Girando attorno al bancone si entra nella sala principale dove Longoni e Melilli hanno avviato il ristorante che amano definire “locanda”. Ai fornelli c’è la giovane chef georgiana Nata Qatiashvili.

La sua cucina è un mix di tradizioni dove la verdura è la protagonista. Si tratta di una cucina vegetariana e vegana che recupera dalla precedente gestione la filosofia Hare Krishna a tavola. Infatti aglio, cipolla e alcol non sono presenti nelle preparazioni per mantenere fede alle indicazioni secondo le quali un uso eccessivo di tali elementi sbilancerebbe l’umore ( giusto per riassumere un po’ frettolosamente). Troviamo tanti prodotti freschi, di stagione e a km0, che esprimono l’italianità al meglio e valorizzano i piccoli produttori locali. Infine le spezie utilizzate nelle preparazioni giocano un ruolo fondamentale.

Contrada Govinda è un viaggio culinario lento alternato tra mete di prossimità ed esotiche: “prodotti vicini e sapori lontani”cit. Ad esempio: foglie di curry speziano il sedano rapa, il latte di cocco incontra la Roveja, le spezie esaltano la lasagna di pane con i broccoli, mentre lo Za’atar dona un contrasto acidulo alla zuppa di pane.
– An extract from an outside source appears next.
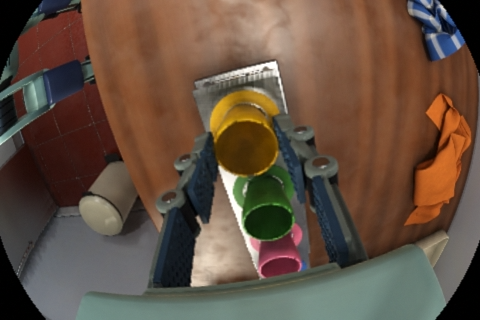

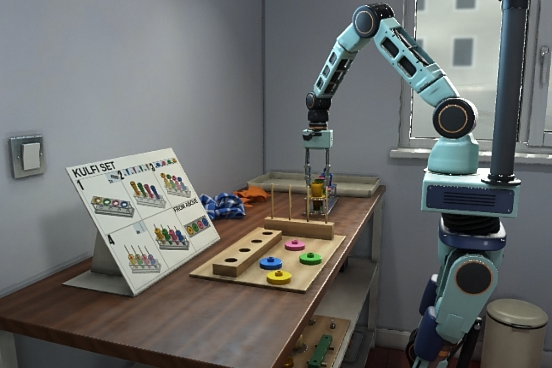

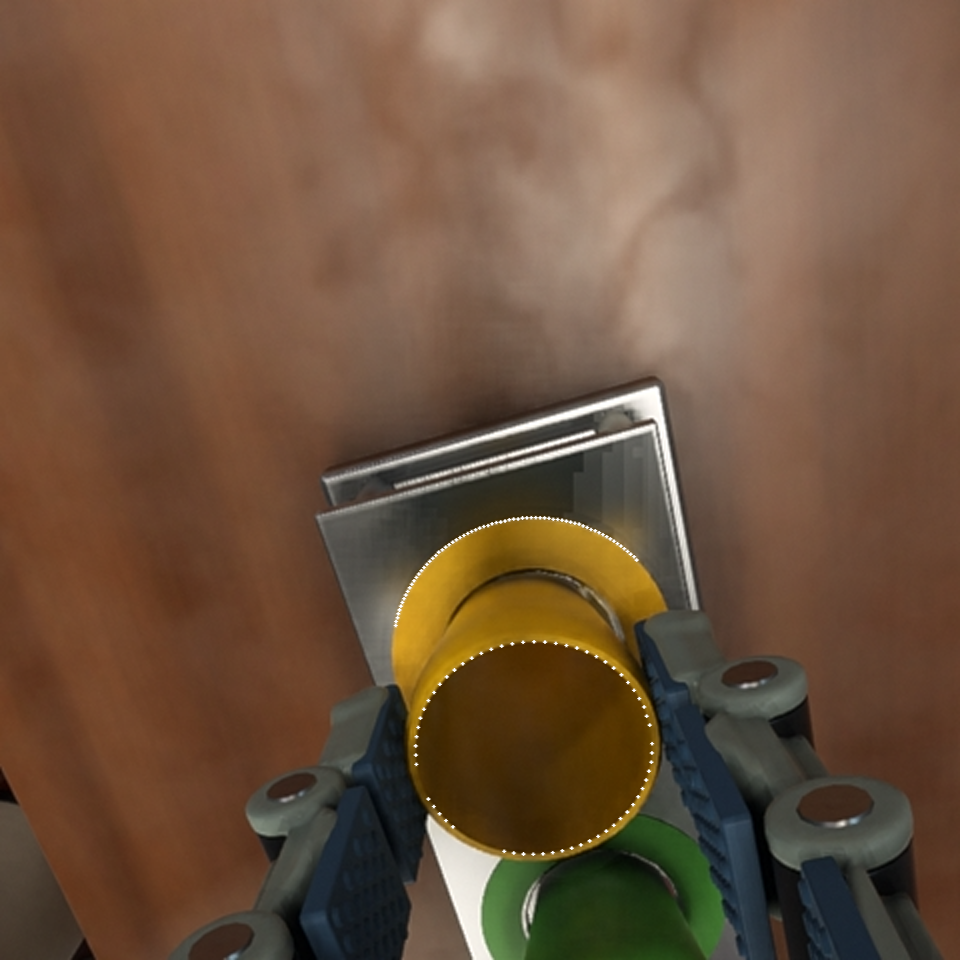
Le influenze georgiane si vedono nei Pkhali, una sorta di patè con noci, spezie e verdure, rigorosamente da spalmare sul pane.

 

InfoRMAzioni utili

QUARTIERE: Duomo, Milano
INDIRIZZO: Via Valpetrosa 5, Milano
ORARIO: Mar-Mer 9-15.30, Gio-Sab 9-15.30/19.30-22
TELEFONO: +390249542241

SITO WEB: www.contradagovinda.com

LA NOSTRA RECENSIONE

20 gennaio 2022

Entrare da Contrada Govinda vuol dire girare l’angolo di un’affollata via Torino e ritrovarsi in una quiete irreale. Il locale ha mantenuto un’atmosfera di pace, un’ambientazione minimal dalle spoglie pareti con le volte a vista e il ricordo vivo di Govinda, chiuso nel 2021 dopo una breve parentesi di ristrutturazione.
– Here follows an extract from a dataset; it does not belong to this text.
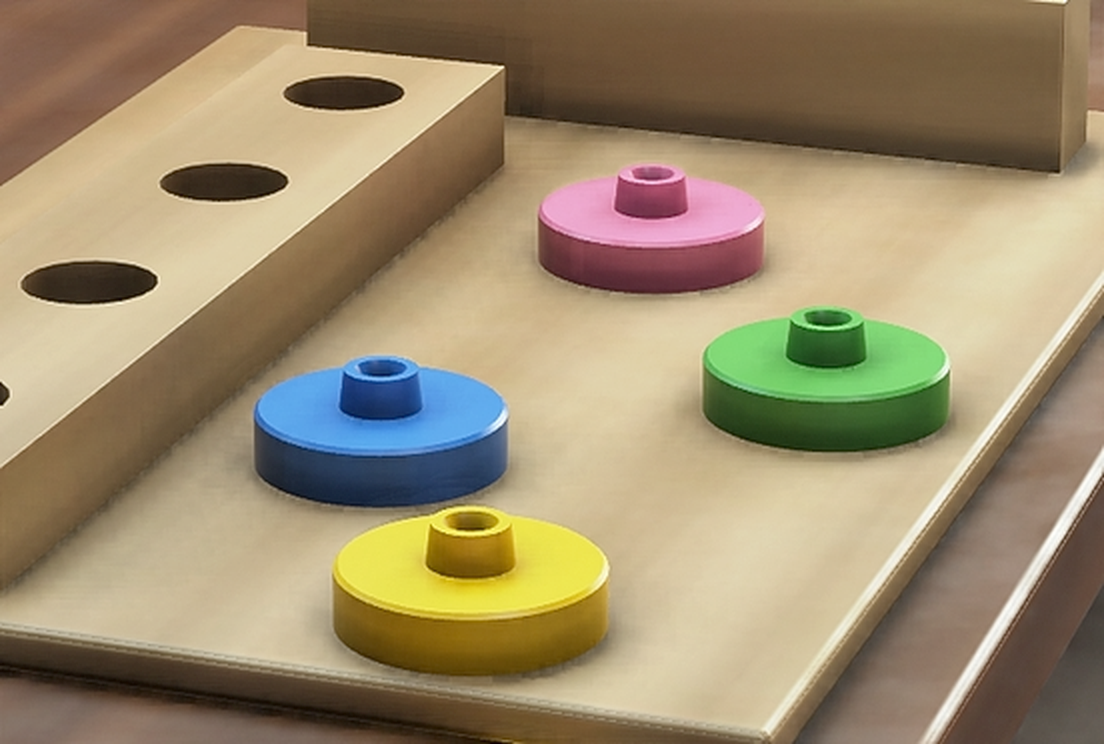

Un signore alto e davvero gentile si prende cura di me, mi mostra il menù, risponde alle mie richieste sui piatti vegani e con grazia si muove da un tavolo all’altro. Due menù: il primo mostra i piatti, che potete ritrovare anche appeso sulle vetrine esterne e quello delle bevande: principalmente cocktail analcolici, Kombucha, Nettari di frutta di Marco Colzani e Tè Chai speziato con bevanda di avena. Vi confermo faranno tutto il possibile per accontentare le vostre richieste, eliminando i latticini qualora foste vegani.
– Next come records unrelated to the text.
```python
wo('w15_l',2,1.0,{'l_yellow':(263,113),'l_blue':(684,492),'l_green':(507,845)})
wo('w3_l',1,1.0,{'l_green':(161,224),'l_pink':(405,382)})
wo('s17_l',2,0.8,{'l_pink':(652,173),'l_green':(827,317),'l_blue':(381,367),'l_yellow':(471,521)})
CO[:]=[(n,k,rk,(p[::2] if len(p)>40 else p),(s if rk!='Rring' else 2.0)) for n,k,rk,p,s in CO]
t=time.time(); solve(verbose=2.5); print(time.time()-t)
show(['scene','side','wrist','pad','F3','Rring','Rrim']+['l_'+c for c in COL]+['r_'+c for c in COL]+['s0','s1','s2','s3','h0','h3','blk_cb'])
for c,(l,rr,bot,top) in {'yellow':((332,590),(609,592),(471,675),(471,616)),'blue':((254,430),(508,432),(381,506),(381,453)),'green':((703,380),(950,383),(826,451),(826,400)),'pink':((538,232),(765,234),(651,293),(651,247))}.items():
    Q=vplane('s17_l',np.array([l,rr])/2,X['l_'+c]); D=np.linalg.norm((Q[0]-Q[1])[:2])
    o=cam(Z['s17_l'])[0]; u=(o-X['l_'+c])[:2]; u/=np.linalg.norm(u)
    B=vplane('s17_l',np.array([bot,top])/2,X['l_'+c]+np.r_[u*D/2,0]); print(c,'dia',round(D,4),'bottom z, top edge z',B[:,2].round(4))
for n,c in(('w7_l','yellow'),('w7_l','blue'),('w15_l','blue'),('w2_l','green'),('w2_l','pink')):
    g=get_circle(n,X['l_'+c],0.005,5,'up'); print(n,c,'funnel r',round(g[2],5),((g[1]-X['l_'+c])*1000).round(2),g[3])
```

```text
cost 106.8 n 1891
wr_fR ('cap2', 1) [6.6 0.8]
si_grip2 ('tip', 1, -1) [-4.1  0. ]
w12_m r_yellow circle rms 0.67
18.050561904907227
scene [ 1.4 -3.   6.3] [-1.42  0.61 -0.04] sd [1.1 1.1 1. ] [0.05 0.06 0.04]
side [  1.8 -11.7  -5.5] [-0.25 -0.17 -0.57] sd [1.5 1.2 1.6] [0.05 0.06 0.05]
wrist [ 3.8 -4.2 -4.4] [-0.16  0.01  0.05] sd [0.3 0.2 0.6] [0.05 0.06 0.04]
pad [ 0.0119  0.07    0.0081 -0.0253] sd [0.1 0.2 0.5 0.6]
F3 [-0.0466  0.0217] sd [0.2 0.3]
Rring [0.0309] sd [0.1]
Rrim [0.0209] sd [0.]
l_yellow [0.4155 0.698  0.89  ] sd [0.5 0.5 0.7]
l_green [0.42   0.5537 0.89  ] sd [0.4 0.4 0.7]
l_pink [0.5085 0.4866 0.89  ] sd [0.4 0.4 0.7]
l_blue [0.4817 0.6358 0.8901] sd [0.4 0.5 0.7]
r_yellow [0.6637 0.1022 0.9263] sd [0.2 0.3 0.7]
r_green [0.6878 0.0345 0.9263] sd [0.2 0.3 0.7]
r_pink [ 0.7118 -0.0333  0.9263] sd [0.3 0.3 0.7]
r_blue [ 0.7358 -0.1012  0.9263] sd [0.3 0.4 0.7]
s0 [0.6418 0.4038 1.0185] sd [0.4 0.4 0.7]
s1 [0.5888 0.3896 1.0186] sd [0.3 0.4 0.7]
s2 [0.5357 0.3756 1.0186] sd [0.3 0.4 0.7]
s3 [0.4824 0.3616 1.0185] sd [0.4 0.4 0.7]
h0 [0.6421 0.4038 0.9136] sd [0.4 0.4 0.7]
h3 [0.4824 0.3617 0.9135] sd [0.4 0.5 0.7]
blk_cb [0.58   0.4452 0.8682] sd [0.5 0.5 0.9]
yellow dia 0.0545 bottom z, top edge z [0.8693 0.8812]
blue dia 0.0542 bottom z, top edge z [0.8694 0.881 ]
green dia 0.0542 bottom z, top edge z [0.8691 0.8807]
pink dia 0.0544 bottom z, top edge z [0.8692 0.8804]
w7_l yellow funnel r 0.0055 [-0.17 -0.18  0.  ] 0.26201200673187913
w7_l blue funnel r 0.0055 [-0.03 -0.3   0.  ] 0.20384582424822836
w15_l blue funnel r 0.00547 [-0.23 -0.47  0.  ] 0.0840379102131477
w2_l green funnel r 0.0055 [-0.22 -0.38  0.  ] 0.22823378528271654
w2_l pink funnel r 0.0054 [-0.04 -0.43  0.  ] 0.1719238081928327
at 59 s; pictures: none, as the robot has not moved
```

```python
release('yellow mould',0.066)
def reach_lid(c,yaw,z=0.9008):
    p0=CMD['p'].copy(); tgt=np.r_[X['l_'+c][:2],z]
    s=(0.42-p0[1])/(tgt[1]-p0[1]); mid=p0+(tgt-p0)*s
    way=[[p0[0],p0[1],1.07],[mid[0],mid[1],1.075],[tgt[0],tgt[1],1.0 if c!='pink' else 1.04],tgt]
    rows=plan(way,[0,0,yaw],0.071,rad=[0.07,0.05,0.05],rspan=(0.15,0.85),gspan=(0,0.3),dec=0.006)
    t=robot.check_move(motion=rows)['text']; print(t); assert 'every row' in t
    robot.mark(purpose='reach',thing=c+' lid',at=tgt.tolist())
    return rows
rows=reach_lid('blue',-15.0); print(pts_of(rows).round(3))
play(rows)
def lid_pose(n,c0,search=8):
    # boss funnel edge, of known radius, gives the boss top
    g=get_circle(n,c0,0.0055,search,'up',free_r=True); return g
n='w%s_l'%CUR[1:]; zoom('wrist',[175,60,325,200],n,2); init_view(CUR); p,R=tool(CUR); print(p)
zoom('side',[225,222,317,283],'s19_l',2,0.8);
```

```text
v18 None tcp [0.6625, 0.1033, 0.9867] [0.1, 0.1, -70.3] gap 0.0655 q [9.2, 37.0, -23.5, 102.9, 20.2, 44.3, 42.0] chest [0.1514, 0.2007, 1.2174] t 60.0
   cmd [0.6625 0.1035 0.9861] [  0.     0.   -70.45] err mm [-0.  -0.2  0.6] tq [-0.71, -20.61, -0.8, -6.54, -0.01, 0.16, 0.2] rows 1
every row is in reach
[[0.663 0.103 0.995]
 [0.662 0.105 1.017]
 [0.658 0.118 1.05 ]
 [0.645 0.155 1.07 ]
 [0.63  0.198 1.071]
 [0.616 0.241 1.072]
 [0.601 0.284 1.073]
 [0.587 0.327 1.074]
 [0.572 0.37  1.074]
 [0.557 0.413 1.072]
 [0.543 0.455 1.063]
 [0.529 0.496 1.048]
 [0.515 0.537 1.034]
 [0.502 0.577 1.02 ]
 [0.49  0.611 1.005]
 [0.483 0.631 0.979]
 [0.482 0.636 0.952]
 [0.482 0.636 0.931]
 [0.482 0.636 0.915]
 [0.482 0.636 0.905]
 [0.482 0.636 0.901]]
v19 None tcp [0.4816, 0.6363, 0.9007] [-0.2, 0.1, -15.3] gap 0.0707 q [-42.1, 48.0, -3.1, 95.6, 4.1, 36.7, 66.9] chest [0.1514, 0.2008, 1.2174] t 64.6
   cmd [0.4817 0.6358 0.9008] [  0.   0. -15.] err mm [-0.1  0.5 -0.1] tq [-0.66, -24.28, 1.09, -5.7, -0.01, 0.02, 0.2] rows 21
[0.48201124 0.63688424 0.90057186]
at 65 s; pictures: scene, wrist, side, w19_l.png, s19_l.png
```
Vi assicuro che vedere quel tripudio di verdure nel menù mi aveva già reso molto felice. Esaltare le verdure non è usuale nemmeno nei ristoranti vegani. I piatti proposti attingono dalla nostra grande tradizione italiana e mediterranea con l’utilizzo di prodotti tipici. La zuppa di pane ricorda la ribollita toscana, l’insalata di finocchi e arancia è di matrice siciliana, la crema di fave e cicoria arriva dalla Puglia, il broccolo di Torbole del Garda si trova nelle lasagne e c’è addirittura un borsh tipico dell’est Europa.

Ero davvero indecisa su cosa ordinare, avrei potuto fare una degustazione ma sono stata attirata dalla Roveja, un legume tipico del centro Italia, poco diffuso al Nord. Mi incuriosiva molto l’associazione con il latte di cocco, ingrediente esotico per eccellenza. Il riso presentato come un semplice piatto di accompagnamento, stupisce per il suo ottimo aroma e una consistenza croccante che avrei continuato a mangiarne all’infinito!

Oltre ai due piatti sostanziosi, ricevo dell’ottimo pane di Longoni e del tè speziato che accompagnano il mio pasto gustato in solitaria. Mi perdo in quei semplici sapori che denotano una grande cultura del cibo.

Spero di tornare presto a provare il menù degustazione di 6 scodelle. Ma sono felice di aver trovato un nuovo entusiasmante ristorante veramente vegetariano e vegano a Milano.